Parasitic diseases are considered important limiting factors for livestock production worldwide, as they significantly compromise animal welfare and increase production costs. The degree of parasite involvement with livestock is related to several factors that involve the host–parasite relationship, namely, the genetic characteristic of resistance and resilience of the animals; nutritional status of the animals; level of parasitism; and the pathogenicity of the parasite populations involved. Furthermore, environmental conditions may be associated with a higher or lower level of occurrence of parasitic diseases, for example, in rainy seasons there is a greater probability of infections by gastrointestinal nematodes in ruminant animals.

Clinical signs of parasitism in production animals depend on the species of parasite involved in the infection and may include: anemia, lethargy, diarrhea, reduced food consumption, reduced weight gain and/or production of milk, infertility, in addition to high mortality rates in case of massive infections.

In traditional production systems, the mechanisms of animal infection, as well as the traditional ways to control parasites are already known which have provided effective and lasting protection to the animal population. Thus reducing animal management efforts and lowering costs of production. Currently, parasite control is performed, in most cases, with the use of synthetic ectoparasiticides and endoparasiticides. Traditionally, the main target of ectoparasites has been the control of ticks/mites and also, in some geographic areas, of flies/lice. Endoparasiticides such as benzimidazoles, imidazothiazoles, macrocyclic lactones and amino-acetonitrile derivatives (AADs) should control the main gastrointestinal nematodes. Other actives include triclabendazole, closantel and clorsulon for nematodes, and praziquantel and niclosamide for cestodes (1). Diagnostic methods with good sensitivity, specificity and aimed at making decisions are essential for choosing the appropriate parasiticide for use. The fecal egg count has used as the standard for monitoring infection levels. However, several automated diagnostic methods have been proposed for different species of parasites, including the detection of gastrointestinal helminth eggs. For example, Shaali et al. described magnetic properties present in helminth eggs that could be useful in the construction of innovative probes for the diagnosis of nematode species in real time.

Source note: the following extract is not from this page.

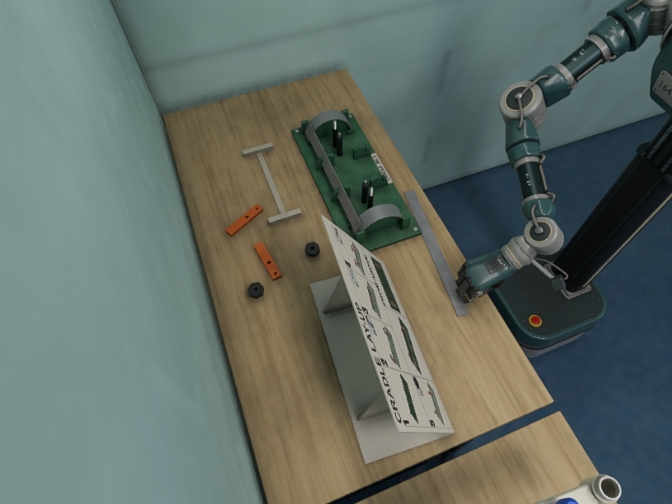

Failures are common in the use of synthetic antiparasitic products for parasite control, consequently dosages are increased and the intervals between treatments are reduced, resulting in the acceleration of resistance development. Nematodes resistance to various anthelmints has been increasingly described around the world, demonstrating a worrying scenario, especially in tropical regions. Thus, alternative approaches to the control of nematode parasites in farm animals are necessary. Also, concerns of consumers are to reduce antiparasitic, drug residues in animal meat and in the environment.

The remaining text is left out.